Ya, I'm just wondering why there is no barring.
On which one? The rooster or the chick?
The rooster has no barring because he just does not have the barring gene.
I'm pretty confident that the chick does have the barring gene (because he has the light head spot), but he does not yet have enough feathers to look barred. That will happen as he grows.
I could be wrong, but I've heard females can sometimes have a small spot, and males a larger one. I'm definitely not an expert in the subject though.
It depends on whether you are dealing with purebreds of a barred breed (like Barred Rocks) or a cross of barred x not-barred (which is what you have.)
Barred Rocks have headspots on males and females (bigger ones on males, smaller ones on females.) But for sex-linked crosses like you have, the males have head spots (any size) and the females do not.
The genetics involved:
The barring gene is incompletely dominant. A male with one barring gene will have a smaller head spot than a male with two barring genes. A male with two barring genes will grow up to have an overall lighter color (more white/less black) than a male with one barring gene.
Because barring is on the Z sex chromosome, a female can never have more than one barring gene. She has chromosomes ZW, while a male has ZZ.
In the breeds that are pure for barring, the males have two barring genes (on their two Z chromosomes), and the females have one. That means the females have the smaller head spot and overall darker color, while the males have the larger head spot and overall lighter color.
But in mixed-breed chicks, it can go several ways:
--a barred hen with an unbarred rooster will produce chicks where only the males have barring (one barring gene) and the females have none at all. This is because the mother gives her Z chromosome (with barring) to her sons, and her W chromosome to her daughters (makes them female, but does not have barring.) This is what your cross is.
--a rooster with two barring genes, mated with an unbarred hen, will produce sons and daughters that each have one barring gene (he gives a Z chromosome, with barring, to every chick.) These chicks cannot be sexed by looking for barring or not-barred, because they are all alike with one barring gene each.
--a rooster with one barring gene, mated with an unbarred hen, will give the barring to half of his chicks (half of males and half of females), and will give non-barring to the other half of his chicks (half of males and half of females.) His chicks are not color-sexable either.
--a rooster with one barring gene will give the barring to half of his chicks and not to the other half.

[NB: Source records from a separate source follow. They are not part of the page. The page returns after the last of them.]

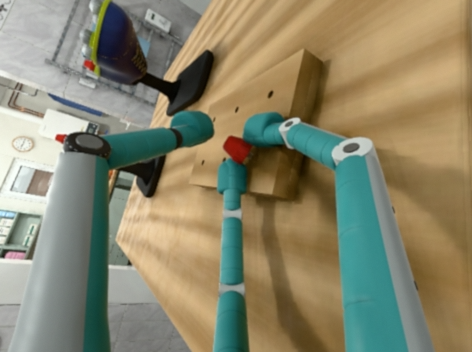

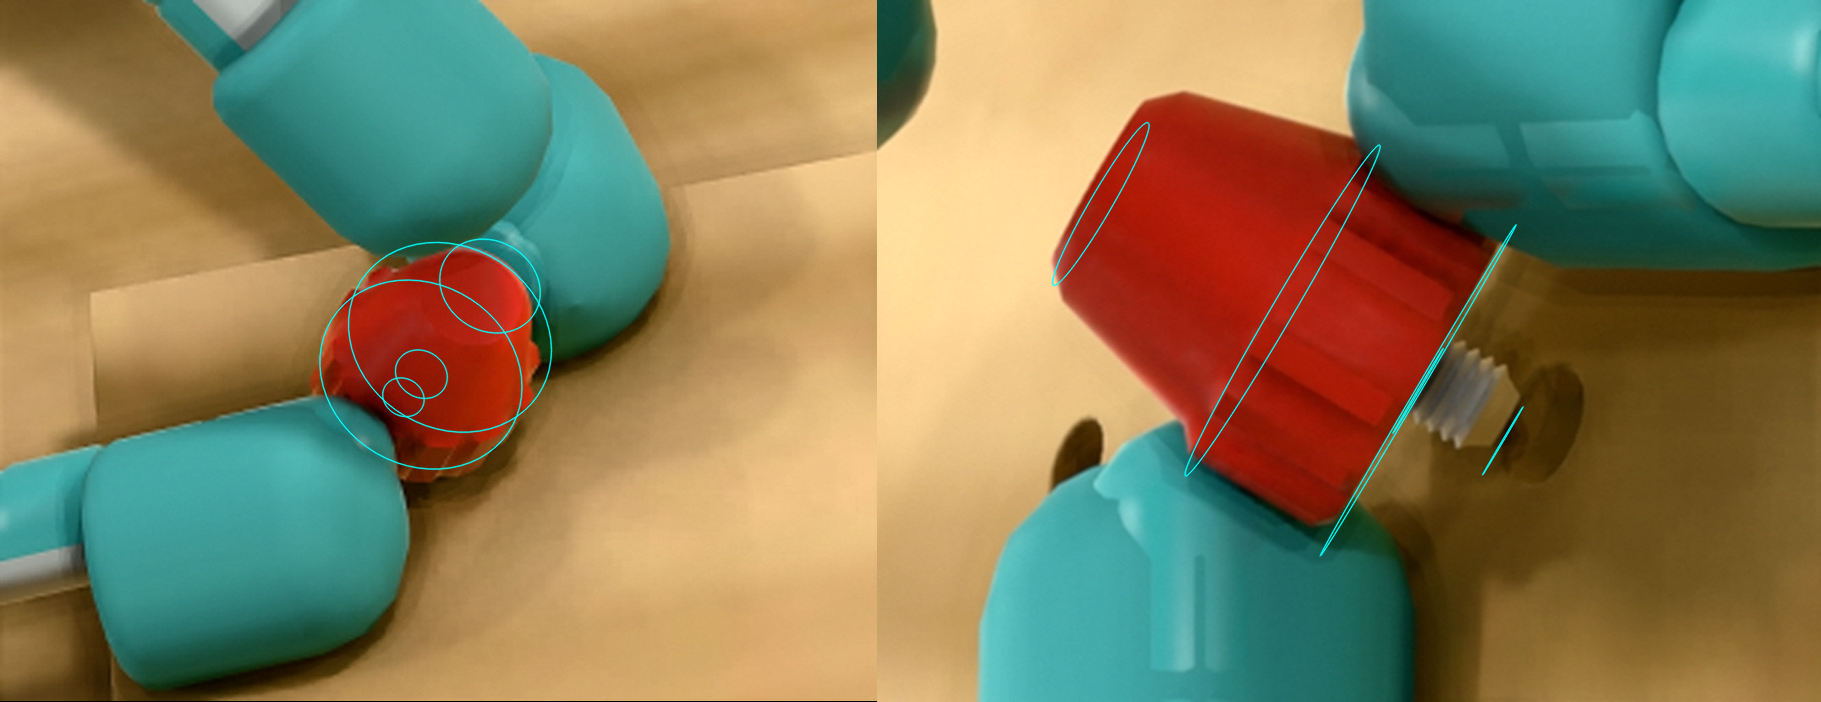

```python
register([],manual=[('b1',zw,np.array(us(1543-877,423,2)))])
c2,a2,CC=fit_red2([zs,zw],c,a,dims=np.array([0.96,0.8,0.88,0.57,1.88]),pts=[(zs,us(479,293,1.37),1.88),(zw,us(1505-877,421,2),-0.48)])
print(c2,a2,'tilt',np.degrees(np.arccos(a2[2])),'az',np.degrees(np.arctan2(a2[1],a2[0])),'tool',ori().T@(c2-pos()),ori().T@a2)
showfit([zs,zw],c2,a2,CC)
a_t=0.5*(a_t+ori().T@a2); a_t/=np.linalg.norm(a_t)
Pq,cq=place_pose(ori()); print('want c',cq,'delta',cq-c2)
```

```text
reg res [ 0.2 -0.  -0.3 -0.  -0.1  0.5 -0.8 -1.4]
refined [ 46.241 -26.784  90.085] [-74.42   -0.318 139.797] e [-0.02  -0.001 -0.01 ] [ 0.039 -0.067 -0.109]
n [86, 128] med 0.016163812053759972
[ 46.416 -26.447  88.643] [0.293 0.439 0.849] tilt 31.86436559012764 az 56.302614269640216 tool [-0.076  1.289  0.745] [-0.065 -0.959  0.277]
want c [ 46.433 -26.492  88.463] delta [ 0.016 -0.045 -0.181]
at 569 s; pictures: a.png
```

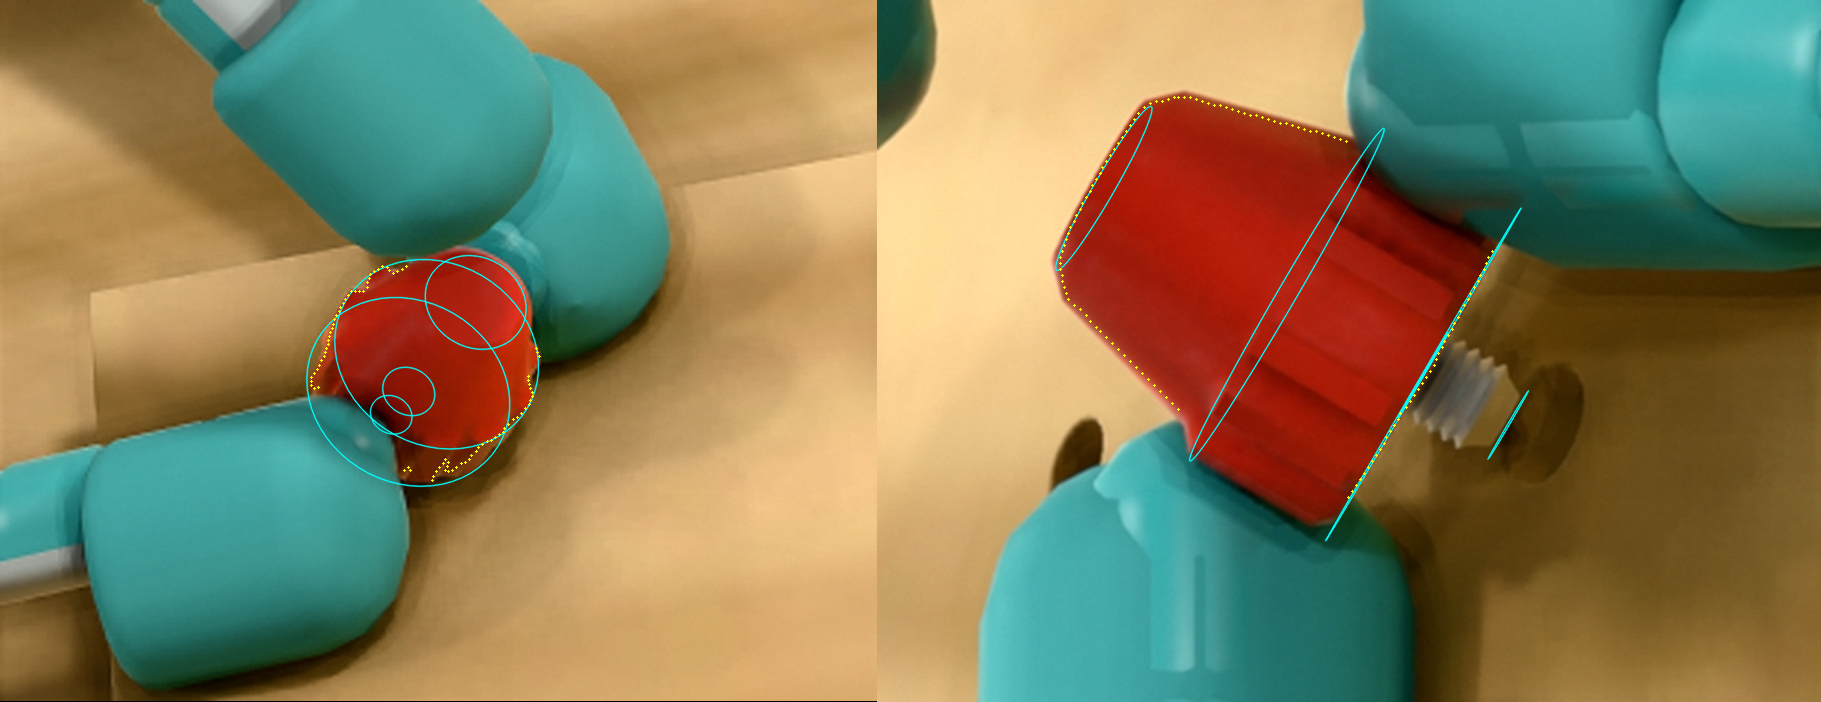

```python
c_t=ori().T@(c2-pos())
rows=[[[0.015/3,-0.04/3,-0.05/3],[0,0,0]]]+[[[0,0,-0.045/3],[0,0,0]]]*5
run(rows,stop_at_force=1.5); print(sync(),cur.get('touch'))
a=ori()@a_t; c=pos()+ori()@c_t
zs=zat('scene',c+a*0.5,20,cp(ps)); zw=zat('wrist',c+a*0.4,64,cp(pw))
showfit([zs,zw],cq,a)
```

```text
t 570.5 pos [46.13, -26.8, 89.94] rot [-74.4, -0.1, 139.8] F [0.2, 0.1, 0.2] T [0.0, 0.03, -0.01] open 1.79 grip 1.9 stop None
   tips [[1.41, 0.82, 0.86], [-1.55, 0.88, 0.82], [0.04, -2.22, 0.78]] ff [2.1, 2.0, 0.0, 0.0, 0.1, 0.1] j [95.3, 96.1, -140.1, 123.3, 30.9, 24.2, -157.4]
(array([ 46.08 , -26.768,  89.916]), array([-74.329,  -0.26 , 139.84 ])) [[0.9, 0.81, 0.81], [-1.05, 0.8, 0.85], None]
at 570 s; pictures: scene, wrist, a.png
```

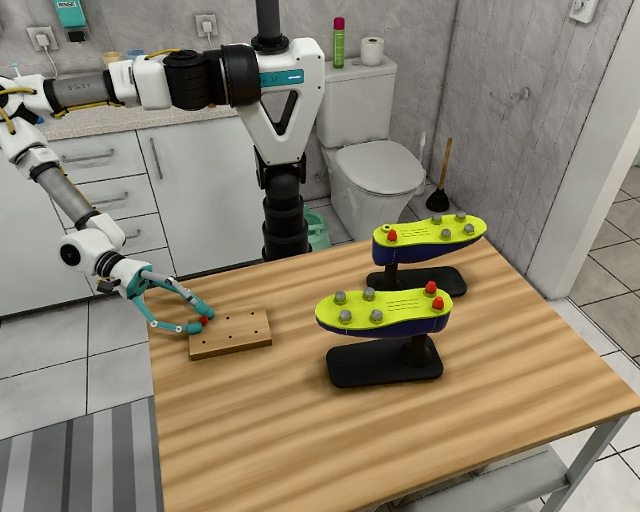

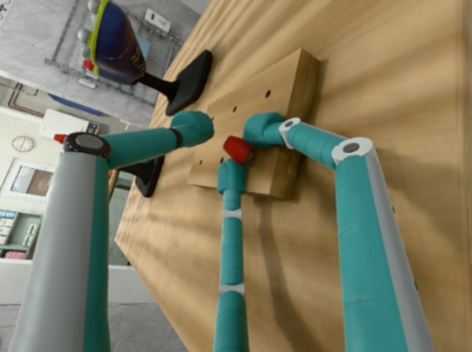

If he is mated with a hen who is barred, that means some sons will have two barring genes (one from each parent) and some sons will have just one barring gene (from the mother.) The daughters all get a W chromosome from the mother, but they may get barring or no-barring from the father. So there will be some daughters with no barring (easy to recognize), some sons with two barring genes (somewhat easy to recognize) and lots of chicks with one barring gene (some males and some females, with no chance of sexing these ones by color.)